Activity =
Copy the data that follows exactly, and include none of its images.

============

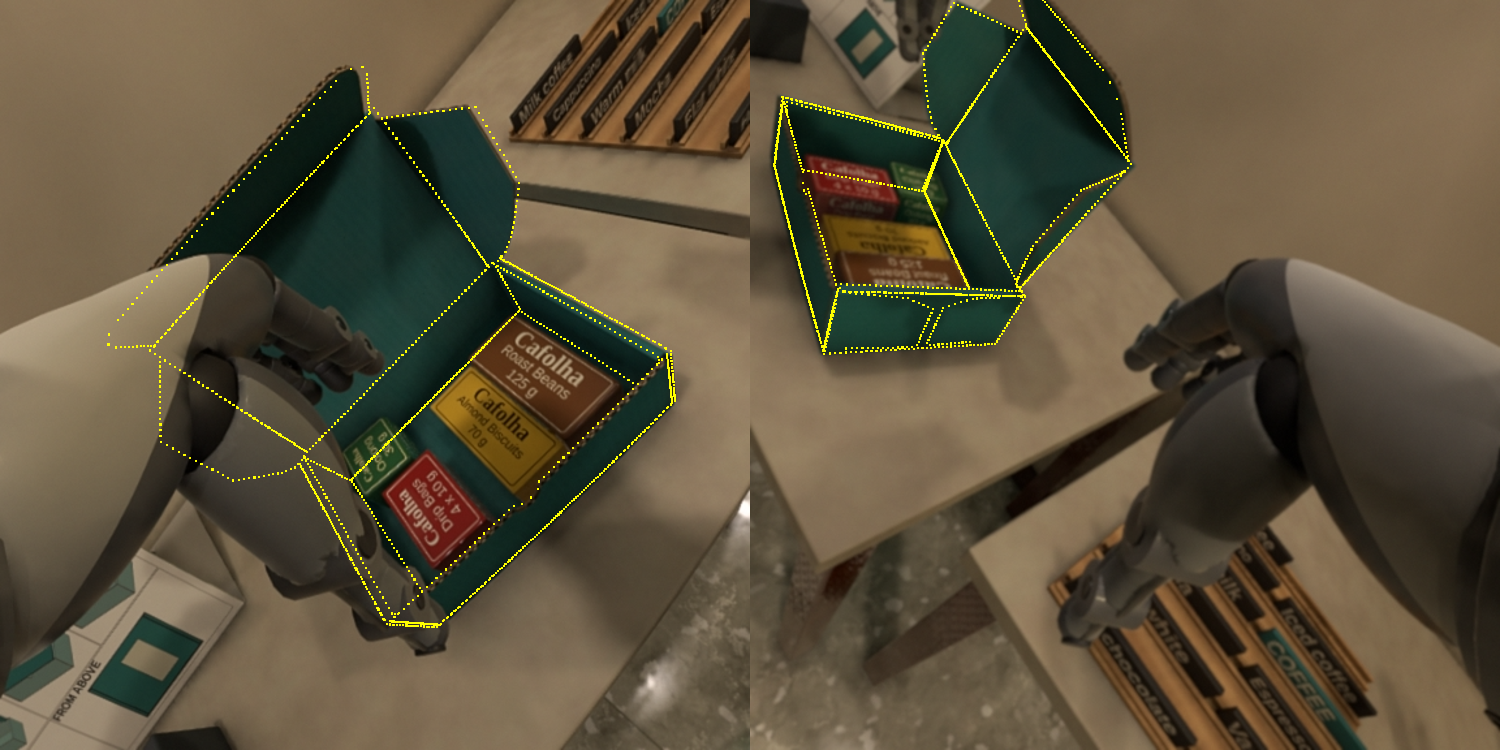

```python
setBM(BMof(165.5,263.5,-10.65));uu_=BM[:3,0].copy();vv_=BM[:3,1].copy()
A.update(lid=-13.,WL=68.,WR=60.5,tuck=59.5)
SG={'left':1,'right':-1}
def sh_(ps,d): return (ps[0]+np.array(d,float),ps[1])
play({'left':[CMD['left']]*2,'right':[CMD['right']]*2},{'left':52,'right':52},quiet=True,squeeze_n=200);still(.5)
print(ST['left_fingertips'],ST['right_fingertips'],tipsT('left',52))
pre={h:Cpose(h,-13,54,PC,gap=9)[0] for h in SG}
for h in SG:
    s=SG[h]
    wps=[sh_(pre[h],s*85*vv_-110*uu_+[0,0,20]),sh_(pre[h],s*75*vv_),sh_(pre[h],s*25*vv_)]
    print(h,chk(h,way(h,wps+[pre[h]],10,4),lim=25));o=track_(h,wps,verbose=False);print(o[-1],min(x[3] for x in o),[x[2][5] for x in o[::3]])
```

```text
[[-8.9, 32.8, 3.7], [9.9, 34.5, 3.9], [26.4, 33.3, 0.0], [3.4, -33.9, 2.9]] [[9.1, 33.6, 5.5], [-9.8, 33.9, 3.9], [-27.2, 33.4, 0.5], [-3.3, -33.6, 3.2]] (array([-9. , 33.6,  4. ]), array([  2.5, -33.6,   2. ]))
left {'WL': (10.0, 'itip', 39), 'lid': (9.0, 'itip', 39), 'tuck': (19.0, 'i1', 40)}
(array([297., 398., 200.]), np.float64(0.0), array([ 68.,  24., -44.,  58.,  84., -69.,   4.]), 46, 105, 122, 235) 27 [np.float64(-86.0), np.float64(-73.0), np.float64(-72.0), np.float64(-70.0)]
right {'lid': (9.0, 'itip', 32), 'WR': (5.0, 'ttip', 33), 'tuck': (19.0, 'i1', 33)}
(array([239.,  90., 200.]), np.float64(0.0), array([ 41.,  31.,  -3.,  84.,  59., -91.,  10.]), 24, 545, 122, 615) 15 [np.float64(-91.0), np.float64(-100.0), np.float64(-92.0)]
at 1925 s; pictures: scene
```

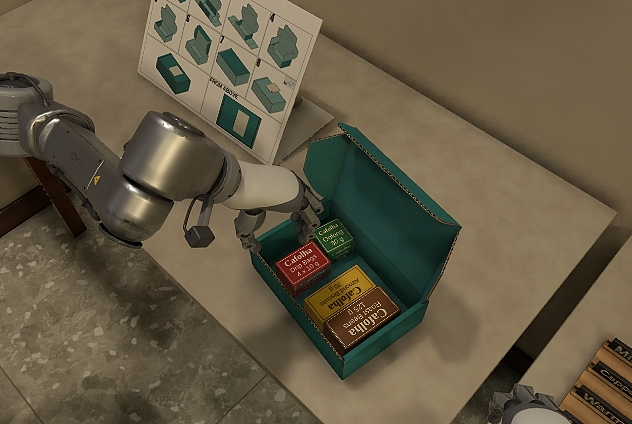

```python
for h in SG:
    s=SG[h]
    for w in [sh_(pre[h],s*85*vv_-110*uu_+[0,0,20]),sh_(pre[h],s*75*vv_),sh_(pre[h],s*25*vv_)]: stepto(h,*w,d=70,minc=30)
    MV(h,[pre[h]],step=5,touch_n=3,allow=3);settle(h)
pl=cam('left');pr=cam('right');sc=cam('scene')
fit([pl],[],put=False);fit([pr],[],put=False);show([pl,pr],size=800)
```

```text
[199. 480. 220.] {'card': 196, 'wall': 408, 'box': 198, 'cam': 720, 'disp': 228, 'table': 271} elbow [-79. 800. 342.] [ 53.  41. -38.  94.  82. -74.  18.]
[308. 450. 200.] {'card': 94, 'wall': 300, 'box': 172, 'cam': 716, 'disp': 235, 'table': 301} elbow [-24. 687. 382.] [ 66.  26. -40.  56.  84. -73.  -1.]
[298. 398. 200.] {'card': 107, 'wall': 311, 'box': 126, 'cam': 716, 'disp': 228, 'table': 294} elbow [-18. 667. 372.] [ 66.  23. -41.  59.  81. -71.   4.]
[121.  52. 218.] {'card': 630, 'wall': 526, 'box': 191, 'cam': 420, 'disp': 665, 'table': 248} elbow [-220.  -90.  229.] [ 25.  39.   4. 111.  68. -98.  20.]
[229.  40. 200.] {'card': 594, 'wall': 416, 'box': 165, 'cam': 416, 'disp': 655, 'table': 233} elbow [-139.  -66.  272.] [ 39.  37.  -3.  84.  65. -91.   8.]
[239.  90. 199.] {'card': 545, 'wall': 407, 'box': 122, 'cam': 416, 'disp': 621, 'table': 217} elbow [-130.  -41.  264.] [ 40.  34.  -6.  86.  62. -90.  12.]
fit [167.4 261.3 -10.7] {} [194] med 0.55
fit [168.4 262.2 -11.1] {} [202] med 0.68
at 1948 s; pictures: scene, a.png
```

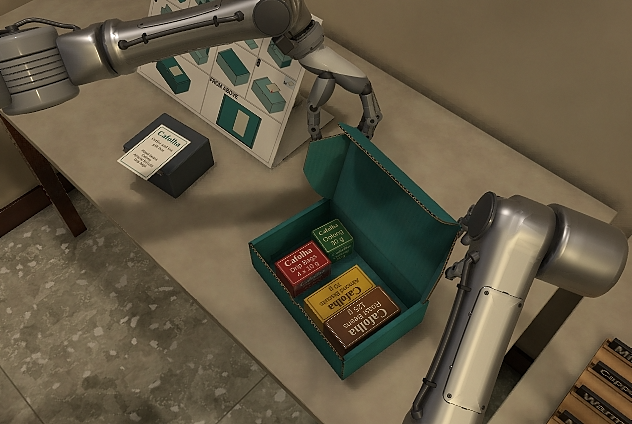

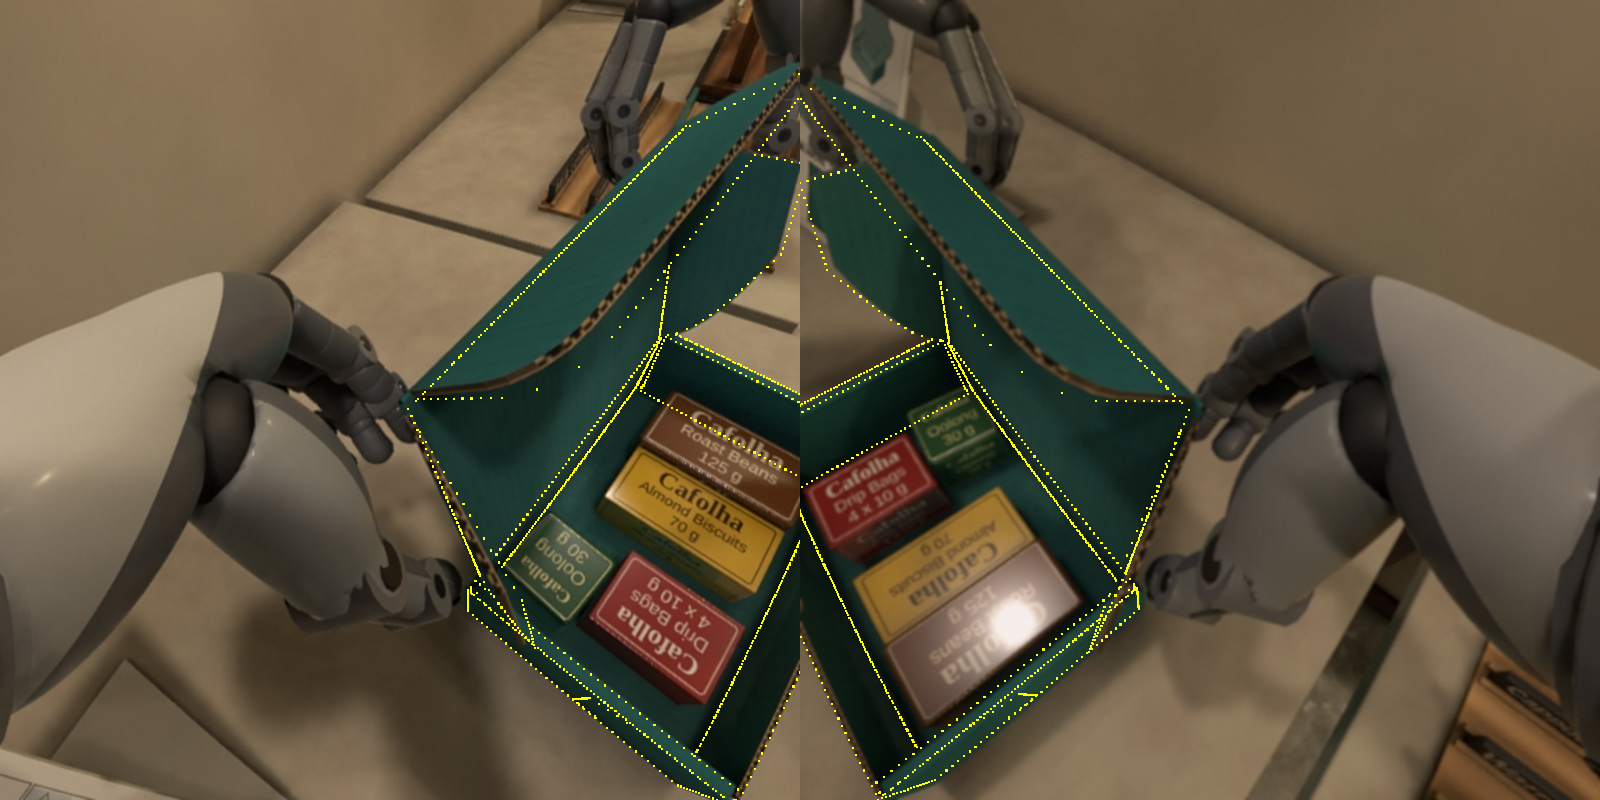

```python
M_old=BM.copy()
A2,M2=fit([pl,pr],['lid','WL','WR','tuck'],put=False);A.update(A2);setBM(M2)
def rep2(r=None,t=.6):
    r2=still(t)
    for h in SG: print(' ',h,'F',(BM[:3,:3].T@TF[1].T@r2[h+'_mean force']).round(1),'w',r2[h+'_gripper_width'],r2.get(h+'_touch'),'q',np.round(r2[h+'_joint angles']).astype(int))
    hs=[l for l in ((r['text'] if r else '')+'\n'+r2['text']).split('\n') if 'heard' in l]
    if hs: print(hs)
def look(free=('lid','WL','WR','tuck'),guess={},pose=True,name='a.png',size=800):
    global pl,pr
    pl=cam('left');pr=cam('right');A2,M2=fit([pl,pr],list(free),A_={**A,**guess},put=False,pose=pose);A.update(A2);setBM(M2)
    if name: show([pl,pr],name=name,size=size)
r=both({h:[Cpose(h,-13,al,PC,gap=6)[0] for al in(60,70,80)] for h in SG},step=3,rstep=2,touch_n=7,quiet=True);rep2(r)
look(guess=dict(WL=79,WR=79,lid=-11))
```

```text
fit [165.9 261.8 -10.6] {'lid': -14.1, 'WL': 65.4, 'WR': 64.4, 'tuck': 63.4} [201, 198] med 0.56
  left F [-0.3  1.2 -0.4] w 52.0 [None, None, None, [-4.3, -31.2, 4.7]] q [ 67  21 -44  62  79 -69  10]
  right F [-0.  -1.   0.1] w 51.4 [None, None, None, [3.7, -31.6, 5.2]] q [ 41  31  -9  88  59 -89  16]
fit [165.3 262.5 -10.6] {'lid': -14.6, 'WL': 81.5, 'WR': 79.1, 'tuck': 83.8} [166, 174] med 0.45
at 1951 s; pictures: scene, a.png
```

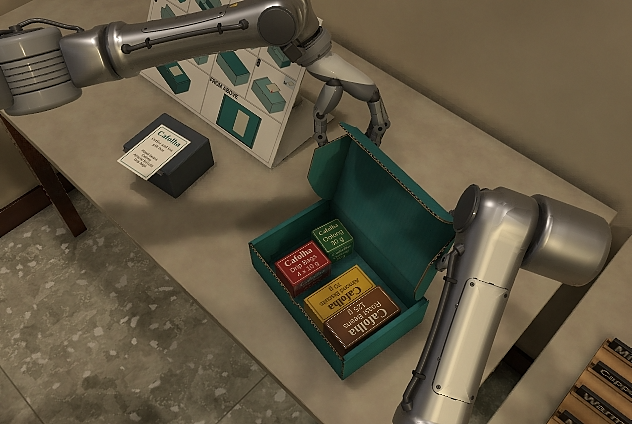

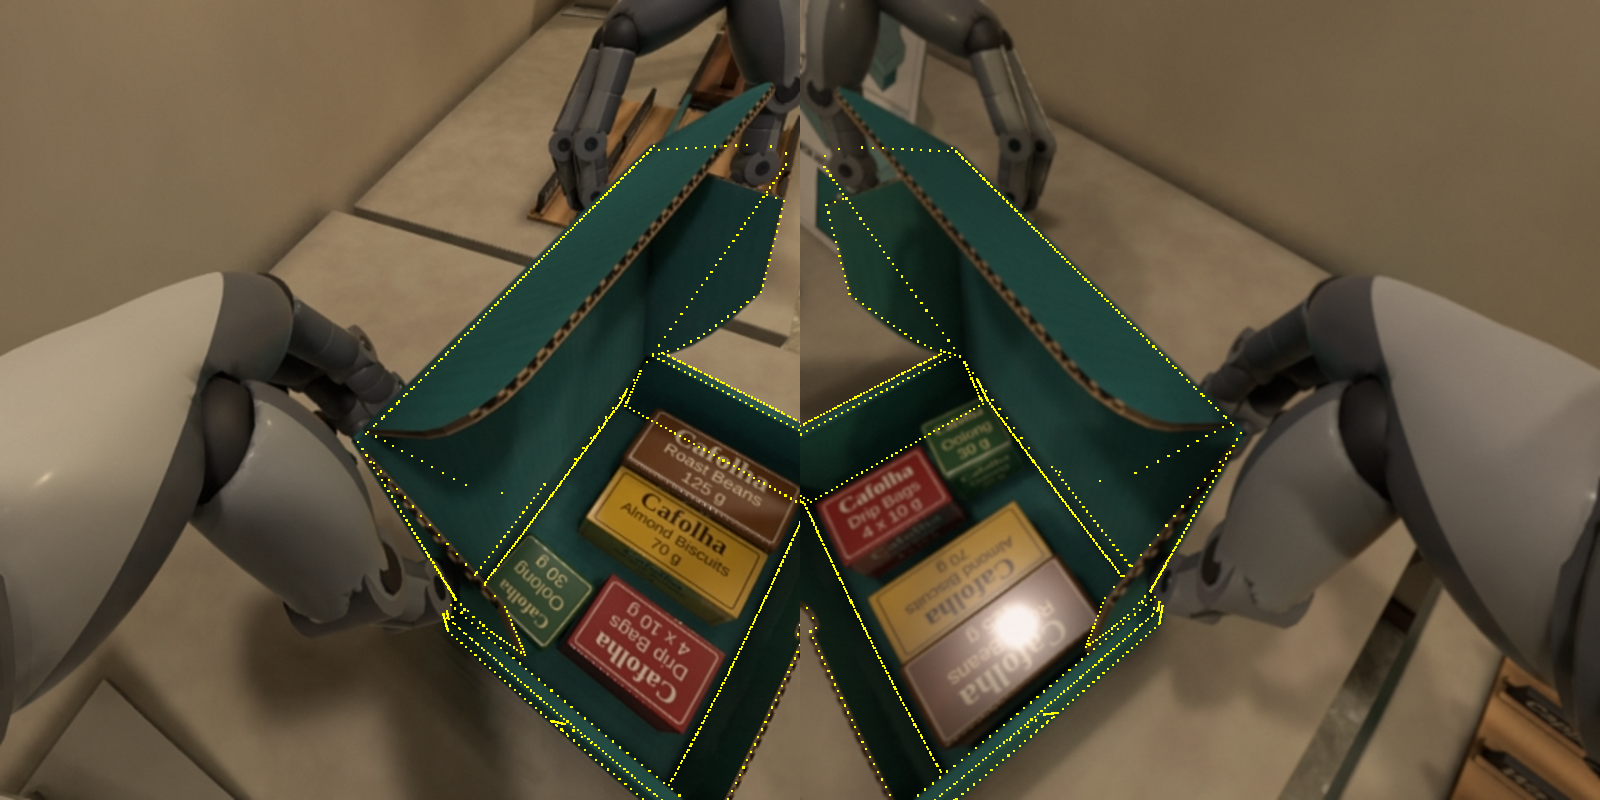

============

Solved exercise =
```python
setBM(BMof(165.5,263.5,-10.65));uu_=BM[:3,0].copy();vv_=BM[:3,1].copy()
A.update(lid=-13.,WL=68.,WR=60.5,tuck=59.5)
SG={'left':1,'right':-1}
def sh_(ps,d): return (ps[0]+np.array(d,float),ps[1])
play({'left':[CMD['left']]*2,'right':[CMD['right']]*2},{'left':52,'right':52},quiet=True,squeeze_n=200);still(.5)
print(ST['left_fingertips'],ST['right_fingertips'],tipsT('left',52))
pre={h:Cpose(h,-13,54,PC,gap=9)[0] for h in SG}
for h in SG:
    s=SG[h]
    wps=[sh_(pre[h],s*85*vv_-110*uu_+[0,0,20]),sh_(pre[h],s*75*vv_),sh_(pre[h],s*25*vv_)]
    print(h,chk(h,way(h,wps+[pre[h]],10,4),lim=25));o=track_(h,wps,verbose=False);print(o[-1],min(x[3] for x in o),[x[2][5] for x in o[::3]])
```

```text
[[-8.9, 32.8, 3.7], [9.9, 34.5, 3.9], [26.4, 33.3, 0.0], [3.4, -33.9, 2.9]] [[9.1, 33.6, 5.5], [-9.8, 33.9, 3.9], [-27.2, 33.4, 0.5], [-3.3, -33.6, 3.2]] (array([-9. , 33.6,  4. ]), array([  2.5, -33.6,   2. ]))
left {'WL': (10.0, 'itip', 39), 'lid': (9.0, 'itip', 39), 'tuck': (19.0, 'i1', 40)}
(array([297., 398., 200.]), np.float64(0.0), array([ 68.,  24., -44.,  58.,  84., -69.,   4.]), 46, 105, 122, 235) 27 [np.float64(-86.0), np.float64(-73.0), np.float64(-72.0), np.float64(-70.0)]
right {'lid': (9.0, 'itip', 32), 'WR': (5.0, 'ttip', 33), 'tuck': (19.0, 'i1', 33)}
(array([239.,  90., 200.]), np.float64(0.0), array([ 41.,  31.,  -3.,  84.,  59., -91.,  10.]), 24, 545, 122, 615) 15 [np.float64(-91.0), np.float64(-100.0), np.float64(-92.0)]
at 1925 s; pictures: scene
```


```python
for h in SG:
    s=SG[h]
    for w in [sh_(pre[h],s*85*vv_-110*uu_+[0,0,20]),sh_(pre[h],s*75*vv_),sh_(pre[h],s*25*vv_)]: stepto(h,*w,d=70,minc=30)
    MV(h,[pre[h]],step=5,touch_n=3,allow=3);settle(h)
pl=cam('left');pr=cam('right');sc=cam('scene')
fit([pl],[],put=False);fit([pr],[],put=False);show([pl,pr],size=800)
```

```text
[199. 480. 220.] {'card': 196, 'wall': 408, 'box': 198, 'cam': 720, 'disp': 228, 'table': 271} elbow [-79. 800. 342.] [ 53.  41. -38.  94.  82. -74.  18.]
[308. 450. 200.] {'card': 94, 'wall': 300, 'box': 172, 'cam': 716, 'disp': 235, 'table': 301} elbow [-24. 687. 382.] [ 66.  26. -40.  56.  84. -73.  -1.]
[298. 398. 200.] {'card': 107, 'wall': 311, 'box': 126, 'cam': 716, 'disp': 228, 'table': 294} elbow [-18. 667. 372.] [ 66.  23. -41.  59.  81. -71.   4.]
[121.  52. 218.] {'card': 630, 'wall': 526, 'box': 191, 'cam': 420, 'disp': 665, 'table': 248} elbow [-220.  -90.  229.] [ 25.  39.   4. 111.  68. -98.  20.]
[229.  40. 200.] {'card': 594, 'wall': 416, 'box': 165, 'cam': 416, 'disp': 655, 'table': 233} elbow [-139.  -66.  272.] [ 39.  37.  -3.  84.  65. -91.   8.]
[239.  90. 199.] {'card': 545, 'wall': 407, 'box': 122, 'cam': 416, 'disp': 621, 'table': 217} elbow [-130.  -41.  264.] [ 40.  34.  -6.  86.  62. -90.  12.]
fit [167.4 261.3 -10.7] {} [194] med 0.55
fit [168.4 262.2 -11.1] {} [202] med 0.68
at 1948 s; pictures: scene, a.png
```



```python
M_old=BM.copy()
A2,M2=fit([pl,pr],['lid','WL','WR','tuck'],put=False);A.update(A2);setBM(M2)
def rep2(r=None,t=.6):
    r2=still(t)
    for h in SG: print(' ',h,'F',(BM[:3,:3].T@TF[1].T@r2[h+'_mean force']).round(1),'w',r2[h+'_gripper_width'],r2.get(h+'_touch'),'q',np.round(r2[h+'_joint angles']).astype(int))
    hs=[l for l in ((r['text'] if r else '')+'\n'+r2['text']).split('\n') if 'heard' in l]
    if hs: print(hs)
def look(free=('lid','WL','WR','tuck'),guess={},pose=True,name='a.png',size=800):
    global pl,pr
    pl=cam('left');pr=cam('right');A2,M2=fit([pl,pr],list(free),A_={**A,**guess},put=False,pose=pose);A.update(A2);setBM(M2)
    if name: show([pl,pr],name=name,size=size)
r=both({h:[Cpose(h,-13,al,PC,gap=6)[0] for al in(60,70,80)] for h in SG},step=3,rstep=2,touch_n=7,quiet=True);rep2(r)
look(guess=dict(WL=79,WR=79,lid=-11))
```

```text
fit [165.9 261.8 -10.6] {'lid': -14.1, 'WL': 65.4, 'WR': 64.4, 'tuck': 63.4} [201, 198] med 0.56
  left F [-0.3  1.2 -0.4] w 52.0 [None, None, None, [-4.3, -31.2, 4.7]] q [ 67  21 -44  62  79 -69  10]
  right F [-0.  -1.   0.1] w 51.4 [None, None, None, [3.7, -31.6, 5.2]] q [ 41  31  -9  88  59 -89  16]
fit [165.3 262.5 -10.6] {'lid': -14.6, 'WL': 81.5, 'WR': 79.1, 'tuck': 83.8} [166, 174] med 0.45
at 1951 s; pictures: scene, a.png
```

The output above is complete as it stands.